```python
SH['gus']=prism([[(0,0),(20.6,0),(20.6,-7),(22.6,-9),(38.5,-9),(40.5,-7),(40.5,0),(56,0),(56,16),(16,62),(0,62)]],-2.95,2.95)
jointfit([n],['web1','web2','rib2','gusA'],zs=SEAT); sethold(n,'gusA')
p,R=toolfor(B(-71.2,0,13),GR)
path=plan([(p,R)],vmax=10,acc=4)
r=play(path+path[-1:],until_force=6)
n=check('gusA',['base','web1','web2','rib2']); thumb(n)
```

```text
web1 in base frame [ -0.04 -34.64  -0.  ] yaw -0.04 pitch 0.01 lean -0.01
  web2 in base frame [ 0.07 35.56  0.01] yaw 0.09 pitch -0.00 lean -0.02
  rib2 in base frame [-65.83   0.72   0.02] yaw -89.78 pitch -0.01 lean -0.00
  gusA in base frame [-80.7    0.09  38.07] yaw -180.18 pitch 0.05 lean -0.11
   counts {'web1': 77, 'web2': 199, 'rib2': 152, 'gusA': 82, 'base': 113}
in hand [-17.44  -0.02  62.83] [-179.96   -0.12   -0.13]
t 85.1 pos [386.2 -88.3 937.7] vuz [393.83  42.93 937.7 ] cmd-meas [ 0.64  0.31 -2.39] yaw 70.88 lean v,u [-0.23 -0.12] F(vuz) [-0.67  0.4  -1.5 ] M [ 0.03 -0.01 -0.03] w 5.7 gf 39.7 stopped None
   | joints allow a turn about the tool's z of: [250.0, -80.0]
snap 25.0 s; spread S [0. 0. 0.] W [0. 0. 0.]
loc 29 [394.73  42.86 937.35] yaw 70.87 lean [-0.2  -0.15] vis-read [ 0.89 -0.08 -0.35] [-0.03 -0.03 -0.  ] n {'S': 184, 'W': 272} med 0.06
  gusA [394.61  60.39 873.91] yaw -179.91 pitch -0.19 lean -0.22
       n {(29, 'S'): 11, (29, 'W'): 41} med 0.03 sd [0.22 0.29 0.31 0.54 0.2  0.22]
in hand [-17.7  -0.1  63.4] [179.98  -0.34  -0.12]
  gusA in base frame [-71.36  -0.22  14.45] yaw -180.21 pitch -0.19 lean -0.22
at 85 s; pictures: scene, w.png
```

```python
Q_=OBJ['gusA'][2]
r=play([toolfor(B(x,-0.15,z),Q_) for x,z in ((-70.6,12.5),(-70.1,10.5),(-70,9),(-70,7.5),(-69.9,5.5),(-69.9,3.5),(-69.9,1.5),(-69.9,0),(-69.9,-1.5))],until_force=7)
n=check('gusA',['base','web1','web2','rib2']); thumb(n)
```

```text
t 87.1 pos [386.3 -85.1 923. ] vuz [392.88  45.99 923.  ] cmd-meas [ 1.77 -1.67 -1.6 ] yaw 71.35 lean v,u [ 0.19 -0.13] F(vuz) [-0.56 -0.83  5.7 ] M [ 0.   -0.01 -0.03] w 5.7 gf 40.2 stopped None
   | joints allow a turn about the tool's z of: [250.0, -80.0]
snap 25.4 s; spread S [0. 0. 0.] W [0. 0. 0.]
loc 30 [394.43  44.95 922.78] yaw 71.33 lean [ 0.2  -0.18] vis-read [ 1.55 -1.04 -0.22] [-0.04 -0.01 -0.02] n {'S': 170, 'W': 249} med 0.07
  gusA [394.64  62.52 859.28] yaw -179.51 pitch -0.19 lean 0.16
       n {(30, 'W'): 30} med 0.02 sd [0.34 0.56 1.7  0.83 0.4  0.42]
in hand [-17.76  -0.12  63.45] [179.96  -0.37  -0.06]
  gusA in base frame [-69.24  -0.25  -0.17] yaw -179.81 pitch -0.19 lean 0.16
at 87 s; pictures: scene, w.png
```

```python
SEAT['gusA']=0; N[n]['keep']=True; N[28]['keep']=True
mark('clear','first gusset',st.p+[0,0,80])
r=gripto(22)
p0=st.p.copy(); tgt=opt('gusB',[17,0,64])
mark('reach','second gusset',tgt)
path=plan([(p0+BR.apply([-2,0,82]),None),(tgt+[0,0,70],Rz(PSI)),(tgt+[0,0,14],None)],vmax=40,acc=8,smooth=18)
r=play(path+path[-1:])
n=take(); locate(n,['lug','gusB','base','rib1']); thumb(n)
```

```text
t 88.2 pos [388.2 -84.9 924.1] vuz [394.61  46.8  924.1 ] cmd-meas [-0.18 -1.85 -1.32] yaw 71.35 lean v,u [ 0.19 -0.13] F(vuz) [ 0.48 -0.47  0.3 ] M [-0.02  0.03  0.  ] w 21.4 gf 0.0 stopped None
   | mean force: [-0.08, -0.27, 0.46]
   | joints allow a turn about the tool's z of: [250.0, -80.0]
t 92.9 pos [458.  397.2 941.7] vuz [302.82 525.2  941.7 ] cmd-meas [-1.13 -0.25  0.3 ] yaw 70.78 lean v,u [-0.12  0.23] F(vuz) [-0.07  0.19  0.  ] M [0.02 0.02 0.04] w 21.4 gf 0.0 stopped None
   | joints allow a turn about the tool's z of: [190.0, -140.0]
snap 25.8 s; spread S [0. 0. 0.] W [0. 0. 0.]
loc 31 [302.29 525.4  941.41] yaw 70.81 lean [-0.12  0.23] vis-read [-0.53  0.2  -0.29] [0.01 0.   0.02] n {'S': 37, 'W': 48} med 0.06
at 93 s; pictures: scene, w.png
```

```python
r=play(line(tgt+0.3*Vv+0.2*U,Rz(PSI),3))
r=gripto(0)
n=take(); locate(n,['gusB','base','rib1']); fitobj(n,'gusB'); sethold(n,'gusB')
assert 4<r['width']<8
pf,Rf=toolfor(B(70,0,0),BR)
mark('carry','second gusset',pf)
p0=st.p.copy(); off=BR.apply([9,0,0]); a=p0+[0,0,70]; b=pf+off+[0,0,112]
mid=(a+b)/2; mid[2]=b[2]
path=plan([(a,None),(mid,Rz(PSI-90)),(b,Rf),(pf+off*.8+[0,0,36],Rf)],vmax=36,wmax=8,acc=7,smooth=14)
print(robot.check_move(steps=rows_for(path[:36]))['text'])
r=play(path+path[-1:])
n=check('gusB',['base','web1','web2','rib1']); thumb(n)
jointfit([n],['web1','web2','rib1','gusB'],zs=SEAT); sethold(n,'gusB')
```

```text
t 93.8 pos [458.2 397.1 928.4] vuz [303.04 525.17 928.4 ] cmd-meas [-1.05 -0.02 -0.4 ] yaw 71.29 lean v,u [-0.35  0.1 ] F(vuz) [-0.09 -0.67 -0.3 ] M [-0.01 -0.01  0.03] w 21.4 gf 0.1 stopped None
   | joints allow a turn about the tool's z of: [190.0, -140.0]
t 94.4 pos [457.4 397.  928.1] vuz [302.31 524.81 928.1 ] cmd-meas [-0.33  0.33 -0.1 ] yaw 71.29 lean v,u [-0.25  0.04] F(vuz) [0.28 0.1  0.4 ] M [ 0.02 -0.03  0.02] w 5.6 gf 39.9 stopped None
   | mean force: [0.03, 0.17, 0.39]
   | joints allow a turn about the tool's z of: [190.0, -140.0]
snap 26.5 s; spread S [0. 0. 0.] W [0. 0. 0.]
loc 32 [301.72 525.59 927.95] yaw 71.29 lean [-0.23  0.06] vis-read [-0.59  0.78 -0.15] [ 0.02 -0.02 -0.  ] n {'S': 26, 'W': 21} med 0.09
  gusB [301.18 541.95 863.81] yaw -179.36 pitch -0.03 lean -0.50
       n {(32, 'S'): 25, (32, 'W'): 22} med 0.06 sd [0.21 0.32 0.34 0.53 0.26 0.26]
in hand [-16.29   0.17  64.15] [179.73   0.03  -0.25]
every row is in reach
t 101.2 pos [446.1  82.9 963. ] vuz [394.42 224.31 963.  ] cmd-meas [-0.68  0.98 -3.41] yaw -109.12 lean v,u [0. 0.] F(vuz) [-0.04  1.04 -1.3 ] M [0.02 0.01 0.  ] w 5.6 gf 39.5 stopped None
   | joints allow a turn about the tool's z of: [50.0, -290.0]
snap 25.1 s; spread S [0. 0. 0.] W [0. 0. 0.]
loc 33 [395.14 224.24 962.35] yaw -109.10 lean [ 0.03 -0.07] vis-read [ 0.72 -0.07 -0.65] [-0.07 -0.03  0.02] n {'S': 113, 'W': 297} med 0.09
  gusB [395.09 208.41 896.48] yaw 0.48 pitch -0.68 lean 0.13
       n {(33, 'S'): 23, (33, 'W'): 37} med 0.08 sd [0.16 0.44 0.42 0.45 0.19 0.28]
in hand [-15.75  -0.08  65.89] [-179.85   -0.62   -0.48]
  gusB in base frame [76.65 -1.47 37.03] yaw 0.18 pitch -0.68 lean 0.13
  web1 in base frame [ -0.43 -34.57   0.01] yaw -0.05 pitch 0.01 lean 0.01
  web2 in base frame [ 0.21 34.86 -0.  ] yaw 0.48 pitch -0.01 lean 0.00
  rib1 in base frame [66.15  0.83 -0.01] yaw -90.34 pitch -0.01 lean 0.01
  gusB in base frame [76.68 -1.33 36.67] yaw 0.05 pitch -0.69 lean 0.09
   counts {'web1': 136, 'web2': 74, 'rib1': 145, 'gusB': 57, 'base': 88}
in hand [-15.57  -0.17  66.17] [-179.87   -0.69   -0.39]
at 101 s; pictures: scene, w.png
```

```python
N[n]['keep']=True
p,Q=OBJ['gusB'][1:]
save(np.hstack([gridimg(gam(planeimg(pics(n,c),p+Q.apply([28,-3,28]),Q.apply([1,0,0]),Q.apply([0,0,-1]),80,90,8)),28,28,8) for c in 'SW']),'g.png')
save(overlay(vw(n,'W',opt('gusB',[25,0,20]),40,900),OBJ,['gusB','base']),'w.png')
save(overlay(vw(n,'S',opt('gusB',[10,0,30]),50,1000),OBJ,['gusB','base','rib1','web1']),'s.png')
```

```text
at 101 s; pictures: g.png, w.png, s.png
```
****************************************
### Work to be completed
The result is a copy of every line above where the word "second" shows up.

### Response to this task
mark('reach','second gusset',tgt)
mark('carry','second gusset',pf)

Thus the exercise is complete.